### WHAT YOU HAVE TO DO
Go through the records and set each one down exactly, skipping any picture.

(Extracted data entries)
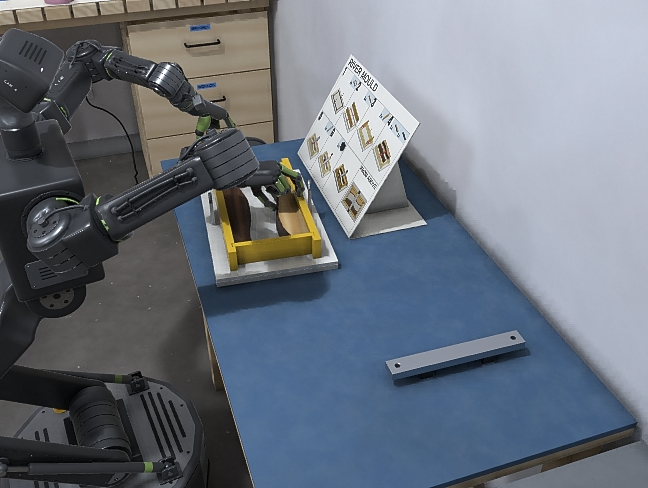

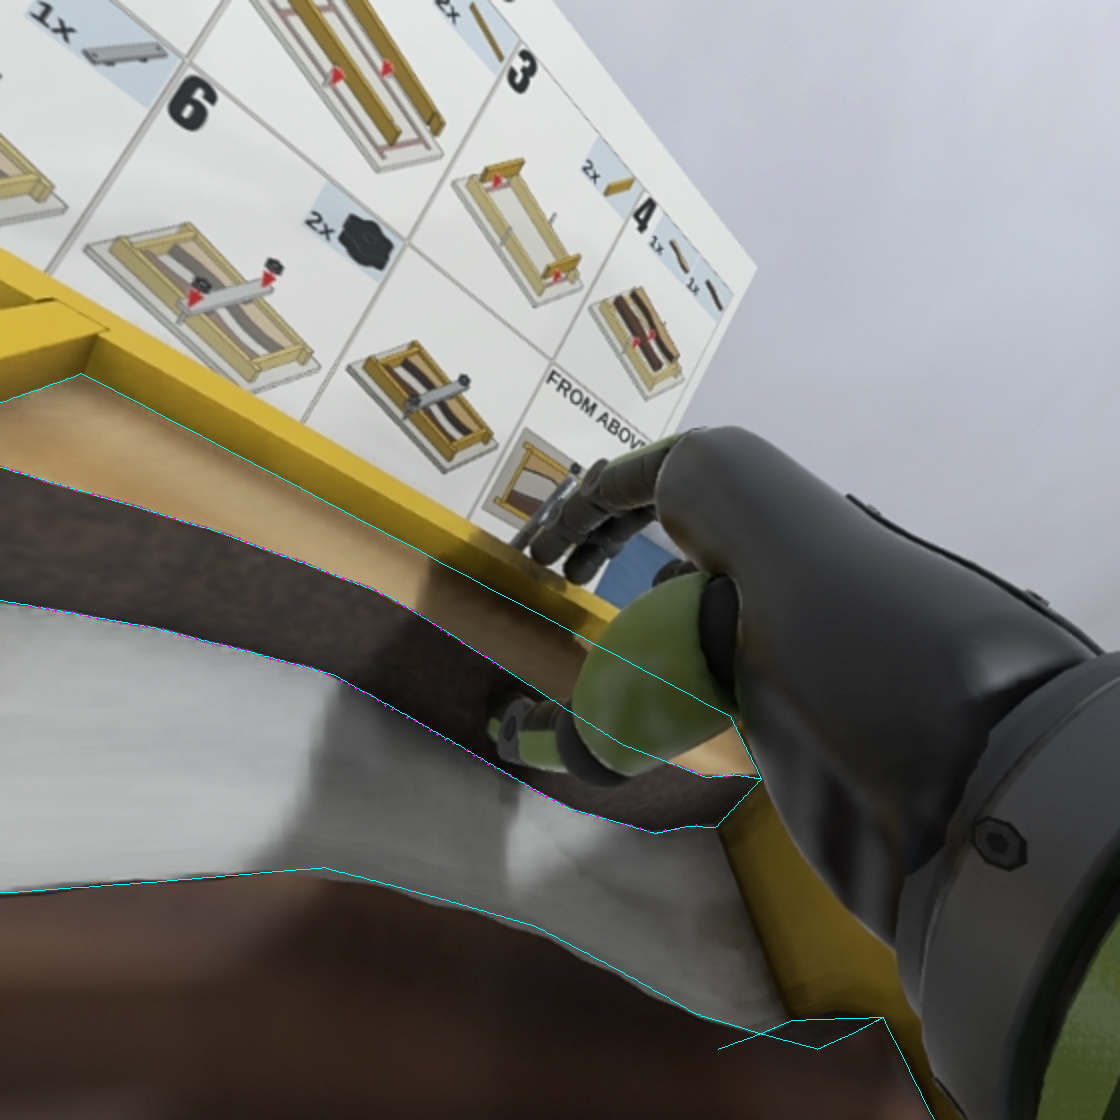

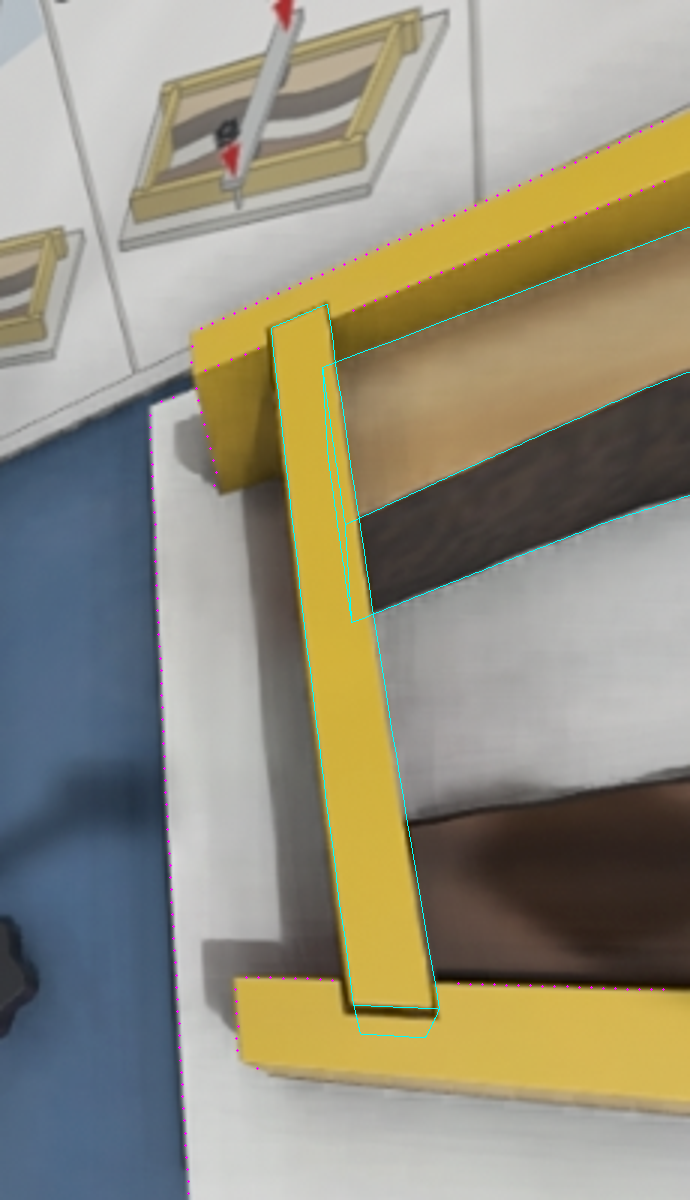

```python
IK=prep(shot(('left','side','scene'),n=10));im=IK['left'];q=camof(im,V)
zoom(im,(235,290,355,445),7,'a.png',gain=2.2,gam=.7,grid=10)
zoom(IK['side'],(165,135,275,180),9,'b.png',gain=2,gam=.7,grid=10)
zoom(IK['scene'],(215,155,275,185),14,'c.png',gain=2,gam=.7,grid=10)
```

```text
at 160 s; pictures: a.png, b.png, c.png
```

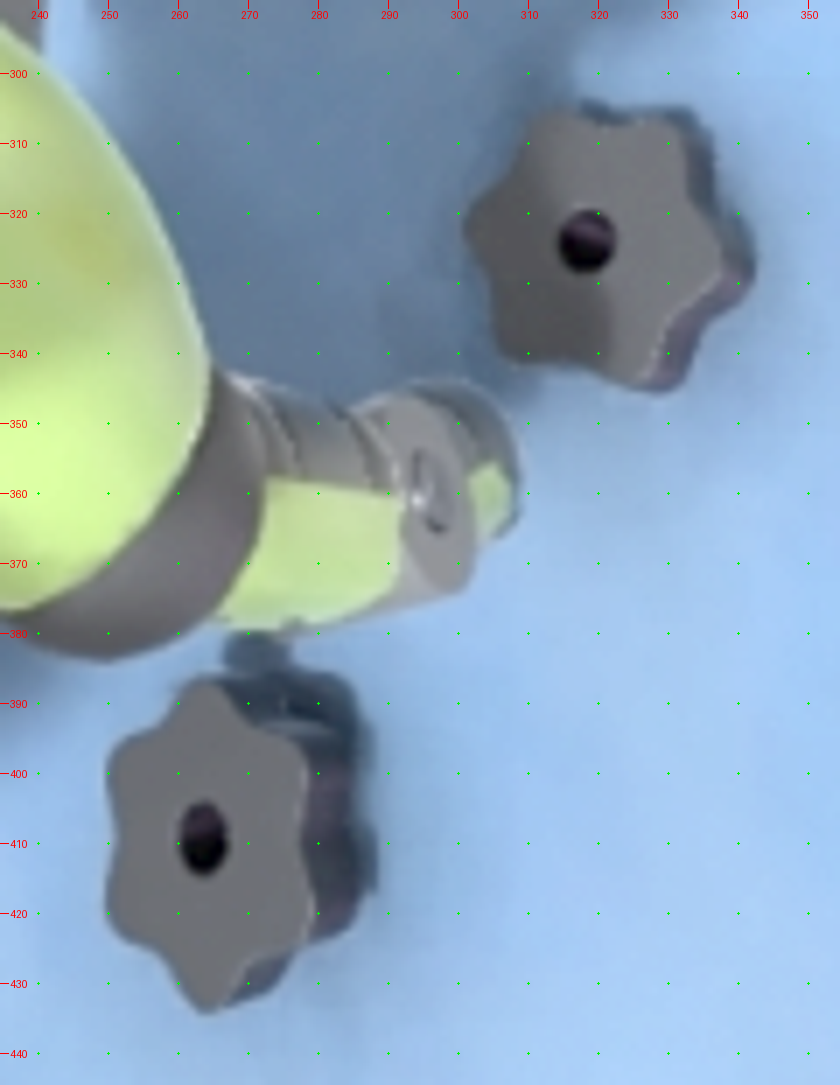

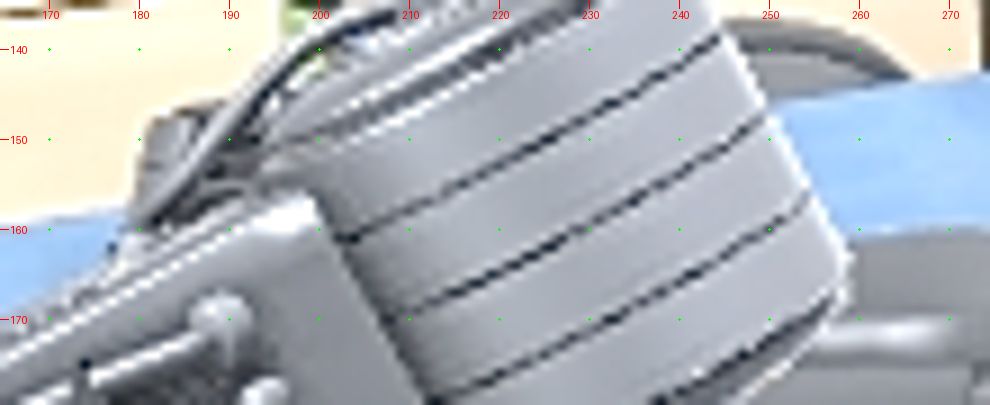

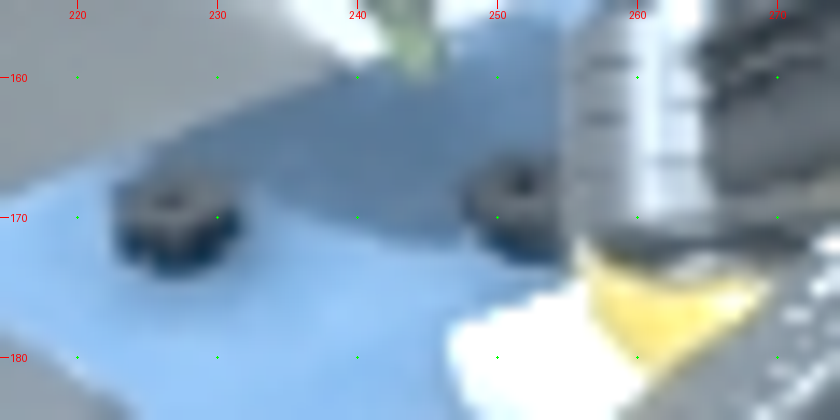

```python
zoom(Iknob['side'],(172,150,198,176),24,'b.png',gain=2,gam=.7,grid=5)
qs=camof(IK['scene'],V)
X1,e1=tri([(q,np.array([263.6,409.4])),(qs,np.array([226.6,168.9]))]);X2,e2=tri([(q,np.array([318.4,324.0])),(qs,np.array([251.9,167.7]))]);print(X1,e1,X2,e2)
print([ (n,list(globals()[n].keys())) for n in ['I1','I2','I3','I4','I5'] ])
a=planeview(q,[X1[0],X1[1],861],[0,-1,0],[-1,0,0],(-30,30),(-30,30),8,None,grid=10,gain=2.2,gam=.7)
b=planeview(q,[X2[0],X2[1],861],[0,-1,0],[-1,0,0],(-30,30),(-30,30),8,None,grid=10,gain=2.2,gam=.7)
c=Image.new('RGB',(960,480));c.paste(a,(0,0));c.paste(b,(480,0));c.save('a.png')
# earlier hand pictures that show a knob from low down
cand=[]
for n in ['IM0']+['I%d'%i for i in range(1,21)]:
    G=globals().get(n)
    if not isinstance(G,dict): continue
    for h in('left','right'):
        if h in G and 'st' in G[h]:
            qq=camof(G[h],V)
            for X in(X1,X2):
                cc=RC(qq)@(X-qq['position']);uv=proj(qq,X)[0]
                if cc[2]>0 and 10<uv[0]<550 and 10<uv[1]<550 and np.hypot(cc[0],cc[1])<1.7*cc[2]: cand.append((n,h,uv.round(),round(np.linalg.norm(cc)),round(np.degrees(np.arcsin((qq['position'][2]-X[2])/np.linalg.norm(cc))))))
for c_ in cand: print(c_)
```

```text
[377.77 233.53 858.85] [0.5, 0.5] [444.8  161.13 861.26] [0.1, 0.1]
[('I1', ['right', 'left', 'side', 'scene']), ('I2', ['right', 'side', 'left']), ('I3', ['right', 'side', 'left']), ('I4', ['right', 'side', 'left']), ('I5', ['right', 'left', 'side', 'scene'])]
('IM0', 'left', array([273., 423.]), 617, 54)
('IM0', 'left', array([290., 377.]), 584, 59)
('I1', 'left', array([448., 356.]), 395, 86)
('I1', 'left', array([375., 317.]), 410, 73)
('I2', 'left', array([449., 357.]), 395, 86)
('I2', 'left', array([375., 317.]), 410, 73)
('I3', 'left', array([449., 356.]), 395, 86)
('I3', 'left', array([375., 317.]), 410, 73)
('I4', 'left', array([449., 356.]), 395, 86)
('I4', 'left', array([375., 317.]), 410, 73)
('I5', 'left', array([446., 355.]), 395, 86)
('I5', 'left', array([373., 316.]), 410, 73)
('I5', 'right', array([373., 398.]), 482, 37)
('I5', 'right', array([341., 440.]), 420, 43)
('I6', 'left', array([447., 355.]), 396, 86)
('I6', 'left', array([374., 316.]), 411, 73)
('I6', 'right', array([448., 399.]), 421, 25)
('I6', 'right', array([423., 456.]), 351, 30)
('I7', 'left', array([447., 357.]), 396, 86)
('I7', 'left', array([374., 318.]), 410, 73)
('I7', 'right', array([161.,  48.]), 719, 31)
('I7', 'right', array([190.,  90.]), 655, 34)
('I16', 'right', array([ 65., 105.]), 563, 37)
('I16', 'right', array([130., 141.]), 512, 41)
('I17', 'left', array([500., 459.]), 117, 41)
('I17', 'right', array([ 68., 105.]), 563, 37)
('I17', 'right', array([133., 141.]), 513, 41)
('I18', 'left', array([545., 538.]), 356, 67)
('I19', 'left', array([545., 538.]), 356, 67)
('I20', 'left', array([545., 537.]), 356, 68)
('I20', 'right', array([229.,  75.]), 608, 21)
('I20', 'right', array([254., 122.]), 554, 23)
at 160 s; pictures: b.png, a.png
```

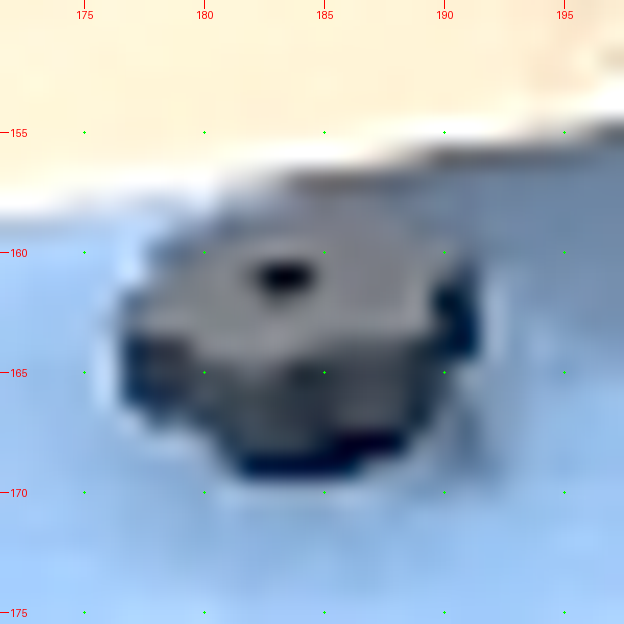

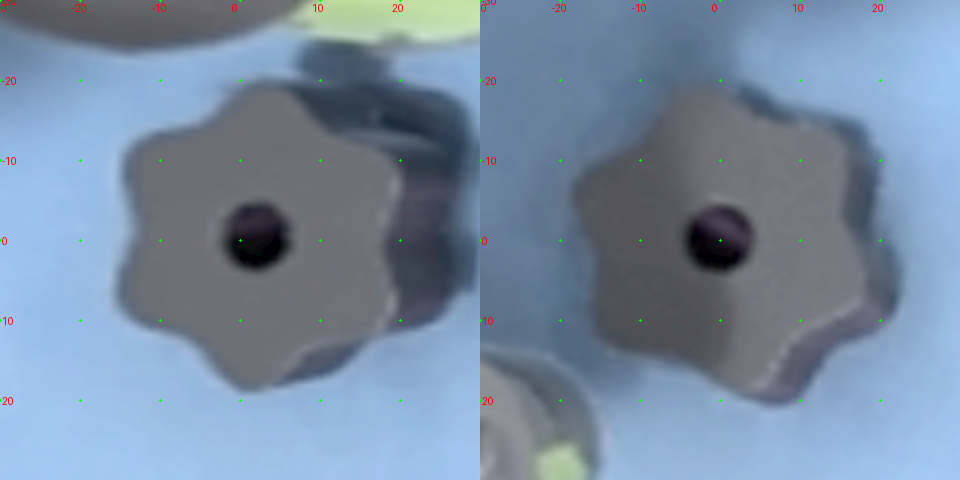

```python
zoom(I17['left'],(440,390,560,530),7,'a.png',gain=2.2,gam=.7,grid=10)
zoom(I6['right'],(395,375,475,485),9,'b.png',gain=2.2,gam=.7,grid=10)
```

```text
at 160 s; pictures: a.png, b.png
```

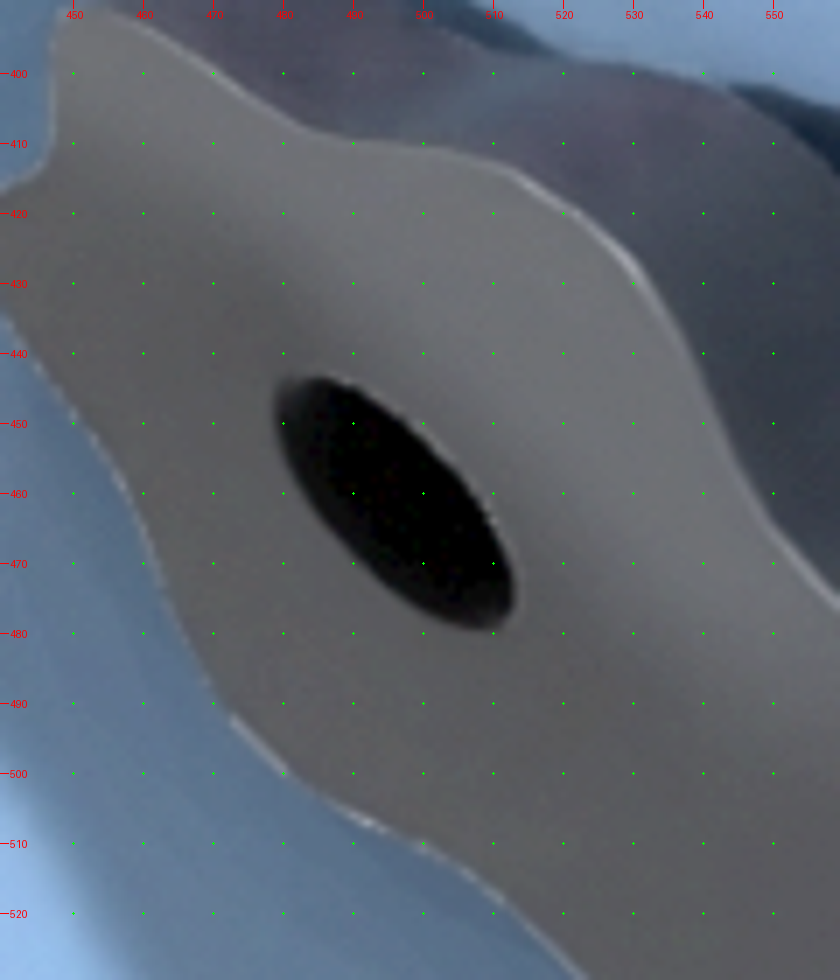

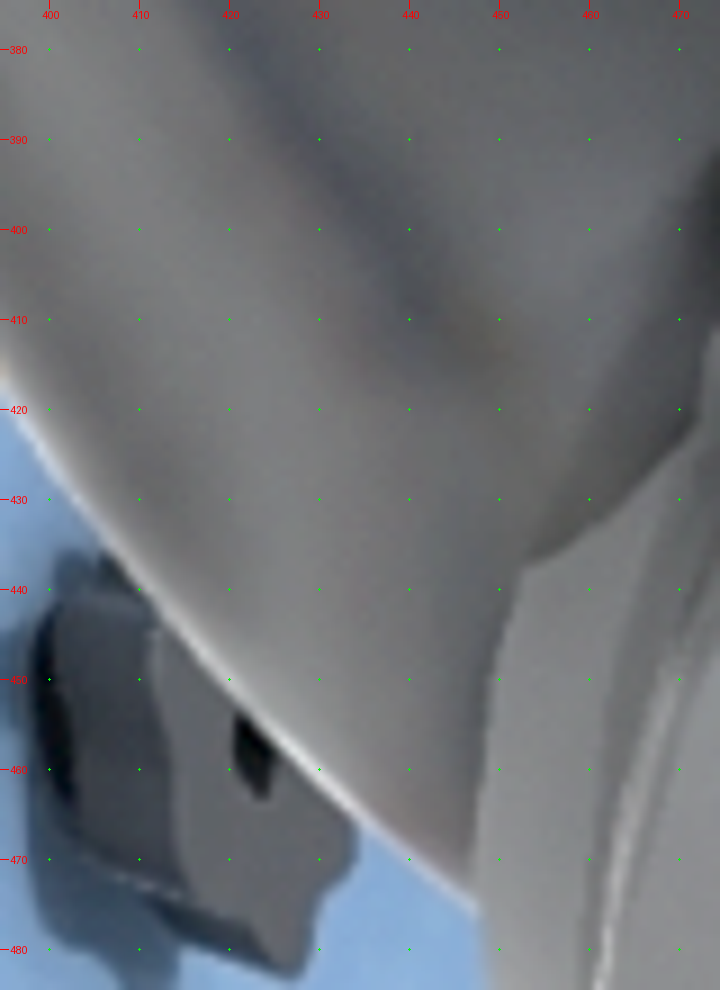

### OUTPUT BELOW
```python
IK=prep(shot(('left','side','scene'),n=10));im=IK['left'];q=camof(im,V)
zoom(im,(235,290,355,445),7,'a.png',gain=2.2,gam=.7,grid=10)
zoom(IK['side'],(165,135,275,180),9,'b.png',gain=2,gam=.7,grid=10)
zoom(IK['scene'],(215,155,275,185),14,'c.png',gain=2,gam=.7,grid=10)
```

```text
at 160 s; pictures: a.png, b.png, c.png
```




```python
zoom(Iknob['side'],(172,150,198,176),24,'b.png',gain=2,gam=.7,grid=5)
qs=camof(IK['scene'],V)
X1,e1=tri([(q,np.array([263.6,409.4])),(qs,np.array([226.6,168.9]))]);X2,e2=tri([(q,np.array([318.4,324.0])),(qs,np.array([251.9,167.7]))]);print(X1,e1,X2,e2)
print([ (n,list(globals()[n].keys())) for n in ['I1','I2','I3','I4','I5'] ])
a=planeview(q,[X1[0],X1[1],861],[0,-1,0],[-1,0,0],(-30,30),(-30,30),8,None,grid=10,gain=2.2,gam=.7)
b=planeview(q,[X2[0],X2[1],861],[0,-1,0],[-1,0,0],(-30,30),(-30,30),8,None,grid=10,gain=2.2,gam=.7)
c=Image.new('RGB',(960,480));c.paste(a,(0,0));c.paste(b,(480,0));c.save('a.png')
# earlier hand pictures that show a knob from low down
cand=[]
for n in ['IM0']+['I%d'%i for i in range(1,21)]:
    G=globals().get(n)
    if not isinstance(G,dict): continue
    for h in('left','right'):
        if h in G and 'st' in G[h]:
            qq=camof(G[h],V)
            for X in(X1,X2):
                cc=RC(qq)@(X-qq['position']);uv=proj(qq,X)[0]
                if cc[2]>0 and 10<uv[0]<550 and 10<uv[1]<550 and np.hypot(cc[0],cc[1])<1.7*cc[2]: cand.append((n,h,uv.round(),round(np.linalg.norm(cc)),round(np.degrees(np.arcsin((qq['position'][2]-X[2])/np.linalg.norm(cc))))))
for c_ in cand: print(c_)
```

```text
[377.77 233.53 858.85] [0.5, 0.5] [444.8  161.13 861.26] [0.1, 0.1]
[('I1', ['right', 'left', 'side', 'scene']), ('I2', ['right', 'side', 'left']), ('I3', ['right', 'side', 'left']), ('I4', ['right', 'side', 'left']), ('I5', ['right', 'left', 'side', 'scene'])]
('IM0', 'left', array([273., 423.]), 617, 54)
('IM0', 'left', array([290., 377.]), 584, 59)
('I1', 'left', array([448., 356.]), 395, 86)
('I1', 'left', array([375., 317.]), 410, 73)
('I2', 'left', array([449., 357.]), 395, 86)
('I2', 'left', array([375., 317.]), 410, 73)
('I3', 'left', array([449., 356.]), 395, 86)
('I3', 'left', array([375., 317.]), 410, 73)
('I4', 'left', array([449., 356.]), 395, 86)
('I4', 'left', array([375., 317.]), 410, 73)
('I5', 'left', array([446., 355.]), 395, 86)
('I5', 'left', array([373., 316.]), 410, 73)
('I5', 'right', array([373., 398.]), 482, 37)
('I5', 'right', array([341., 440.]), 420, 43)
('I6', 'left', array([447., 355.]), 396, 86)
('I6', 'left', array([374., 316.]), 411, 73)
('I6', 'right', array([448., 399.]), 421, 25)
('I6', 'right', array([423., 456.]), 351, 30)
('I7', 'left', array([447., 357.]), 396, 86)
('I7', 'left', array([374., 318.]), 410, 73)
('I7', 'right', array([161.,  48.]), 719, 31)
('I7', 'right', array([190.,  90.]), 655, 34)
('I16', 'right', array([ 65., 105.]), 563, 37)
('I16', 'right', array([130., 141.]), 512, 41)
('I17', 'left', array([500., 459.]), 117, 41)
('I17', 'right', array([ 68., 105.]), 563, 37)
('I17', 'right', array([133., 141.]), 513, 41)
('I18', 'left', array([545., 538.]), 356, 67)
('I19', 'left', array([545., 538.]), 356, 67)
('I20', 'left', array([545., 537.]), 356, 68)
('I20', 'right', array([229.,  75.]), 608, 21)
('I20', 'right', array([254., 122.]), 554, 23)
at 160 s; pictures: b.png, a.png
```



```python
zoom(I17['left'],(440,390,560,530),7,'a.png',gain=2.2,gam=.7,grid=10)
zoom(I6['right'],(395,375,475,485),9,'b.png',gain=2.2,gam=.7,grid=10)
```

```text
at 160 s; pictures: a.png, b.png
```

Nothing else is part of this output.